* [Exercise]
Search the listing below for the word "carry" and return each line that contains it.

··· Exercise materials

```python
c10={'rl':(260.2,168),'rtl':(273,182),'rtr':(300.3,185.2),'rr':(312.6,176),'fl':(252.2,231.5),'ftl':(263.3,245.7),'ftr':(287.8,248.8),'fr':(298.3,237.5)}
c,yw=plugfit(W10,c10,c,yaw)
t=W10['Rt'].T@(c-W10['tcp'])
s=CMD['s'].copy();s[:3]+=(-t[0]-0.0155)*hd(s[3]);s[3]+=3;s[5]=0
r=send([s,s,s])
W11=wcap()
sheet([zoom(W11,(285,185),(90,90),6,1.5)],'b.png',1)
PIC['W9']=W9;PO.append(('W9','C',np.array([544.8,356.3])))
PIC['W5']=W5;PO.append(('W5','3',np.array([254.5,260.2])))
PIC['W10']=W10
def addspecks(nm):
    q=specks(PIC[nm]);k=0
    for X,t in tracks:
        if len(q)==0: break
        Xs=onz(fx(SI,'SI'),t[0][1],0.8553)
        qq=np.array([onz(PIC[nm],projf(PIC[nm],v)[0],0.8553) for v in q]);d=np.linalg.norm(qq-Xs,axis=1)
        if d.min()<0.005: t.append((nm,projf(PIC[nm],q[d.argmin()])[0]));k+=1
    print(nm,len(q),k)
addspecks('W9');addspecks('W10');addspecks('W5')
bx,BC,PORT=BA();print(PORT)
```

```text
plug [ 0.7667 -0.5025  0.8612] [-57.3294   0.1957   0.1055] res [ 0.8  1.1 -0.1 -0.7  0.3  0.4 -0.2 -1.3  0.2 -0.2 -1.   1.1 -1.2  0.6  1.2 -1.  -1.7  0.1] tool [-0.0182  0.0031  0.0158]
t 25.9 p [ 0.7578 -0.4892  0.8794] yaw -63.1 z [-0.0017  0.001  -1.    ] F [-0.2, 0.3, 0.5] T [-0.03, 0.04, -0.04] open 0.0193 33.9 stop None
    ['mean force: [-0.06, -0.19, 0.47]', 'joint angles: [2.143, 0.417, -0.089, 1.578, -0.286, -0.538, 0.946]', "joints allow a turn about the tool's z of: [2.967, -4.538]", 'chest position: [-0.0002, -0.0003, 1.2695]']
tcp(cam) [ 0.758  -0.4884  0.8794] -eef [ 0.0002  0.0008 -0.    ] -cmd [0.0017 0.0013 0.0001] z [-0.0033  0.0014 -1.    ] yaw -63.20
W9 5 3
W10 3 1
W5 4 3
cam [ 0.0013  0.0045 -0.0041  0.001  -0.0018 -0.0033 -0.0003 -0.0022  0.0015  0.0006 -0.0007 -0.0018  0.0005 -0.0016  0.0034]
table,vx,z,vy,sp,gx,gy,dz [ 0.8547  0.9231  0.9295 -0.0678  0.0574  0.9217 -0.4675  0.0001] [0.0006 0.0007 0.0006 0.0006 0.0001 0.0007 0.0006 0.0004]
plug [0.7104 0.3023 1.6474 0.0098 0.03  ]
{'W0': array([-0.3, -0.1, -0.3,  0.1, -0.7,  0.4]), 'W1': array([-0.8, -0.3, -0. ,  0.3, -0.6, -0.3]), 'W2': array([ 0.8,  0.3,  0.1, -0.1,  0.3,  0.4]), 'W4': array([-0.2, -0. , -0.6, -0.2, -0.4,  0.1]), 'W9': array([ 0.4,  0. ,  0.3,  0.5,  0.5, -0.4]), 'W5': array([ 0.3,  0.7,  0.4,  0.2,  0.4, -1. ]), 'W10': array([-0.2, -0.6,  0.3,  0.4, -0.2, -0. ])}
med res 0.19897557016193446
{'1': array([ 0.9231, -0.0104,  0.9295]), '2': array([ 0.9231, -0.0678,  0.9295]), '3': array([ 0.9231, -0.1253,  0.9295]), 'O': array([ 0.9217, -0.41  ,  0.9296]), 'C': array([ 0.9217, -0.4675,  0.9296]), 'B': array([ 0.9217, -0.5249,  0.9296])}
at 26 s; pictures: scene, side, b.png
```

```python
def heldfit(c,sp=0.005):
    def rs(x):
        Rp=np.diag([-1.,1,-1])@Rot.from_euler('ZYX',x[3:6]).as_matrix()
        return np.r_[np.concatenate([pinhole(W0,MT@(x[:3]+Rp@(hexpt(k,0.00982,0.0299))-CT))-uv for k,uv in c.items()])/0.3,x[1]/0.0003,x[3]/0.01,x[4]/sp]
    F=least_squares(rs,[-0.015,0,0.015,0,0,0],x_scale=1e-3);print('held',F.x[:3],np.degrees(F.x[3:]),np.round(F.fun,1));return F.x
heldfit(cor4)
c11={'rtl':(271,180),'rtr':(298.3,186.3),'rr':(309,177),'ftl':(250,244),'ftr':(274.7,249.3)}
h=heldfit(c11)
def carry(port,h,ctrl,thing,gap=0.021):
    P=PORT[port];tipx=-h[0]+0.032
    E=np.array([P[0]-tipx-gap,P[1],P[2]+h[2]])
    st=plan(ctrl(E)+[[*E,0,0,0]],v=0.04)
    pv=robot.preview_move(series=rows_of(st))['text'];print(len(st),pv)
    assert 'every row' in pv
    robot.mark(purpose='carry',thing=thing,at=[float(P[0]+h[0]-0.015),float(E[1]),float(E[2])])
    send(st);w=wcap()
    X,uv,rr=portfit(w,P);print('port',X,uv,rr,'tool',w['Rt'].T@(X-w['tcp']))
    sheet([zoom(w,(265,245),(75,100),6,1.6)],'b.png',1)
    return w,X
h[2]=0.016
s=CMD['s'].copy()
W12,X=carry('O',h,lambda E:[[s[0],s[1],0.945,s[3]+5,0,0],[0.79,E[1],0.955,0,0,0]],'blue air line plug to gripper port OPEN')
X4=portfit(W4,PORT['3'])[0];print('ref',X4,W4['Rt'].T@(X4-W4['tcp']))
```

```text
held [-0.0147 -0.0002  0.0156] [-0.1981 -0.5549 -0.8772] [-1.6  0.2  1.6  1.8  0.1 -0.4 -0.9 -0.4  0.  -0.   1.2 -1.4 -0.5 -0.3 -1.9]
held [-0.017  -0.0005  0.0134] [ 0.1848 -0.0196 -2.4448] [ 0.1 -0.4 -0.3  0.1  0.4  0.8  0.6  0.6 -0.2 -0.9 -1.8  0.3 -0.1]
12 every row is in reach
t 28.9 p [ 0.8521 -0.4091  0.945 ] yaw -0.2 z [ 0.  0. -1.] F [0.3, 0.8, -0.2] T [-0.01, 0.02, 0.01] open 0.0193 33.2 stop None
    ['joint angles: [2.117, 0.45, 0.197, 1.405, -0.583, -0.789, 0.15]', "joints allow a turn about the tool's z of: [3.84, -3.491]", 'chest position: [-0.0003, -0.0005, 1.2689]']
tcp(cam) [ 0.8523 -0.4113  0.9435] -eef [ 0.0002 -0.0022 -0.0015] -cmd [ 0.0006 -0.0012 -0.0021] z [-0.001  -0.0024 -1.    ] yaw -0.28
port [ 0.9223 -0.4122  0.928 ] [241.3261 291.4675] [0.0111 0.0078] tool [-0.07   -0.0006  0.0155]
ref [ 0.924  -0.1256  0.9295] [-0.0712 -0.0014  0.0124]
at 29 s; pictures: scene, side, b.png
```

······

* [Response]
def carry(port,h,ctrl,thing,gap=0.021):
    robot.mark(purpose='carry',thing=thing,at=[float(P[0]+h[0]-0.015),float(E[1]),float(E[2])])
W12,X=carry('O',h,lambda E:[[s[0],s[1],0.945,s[3]+5,0,0],[0.79,E[1],0.955,0,0,0]],'blue air line plug to gripper port OPEN')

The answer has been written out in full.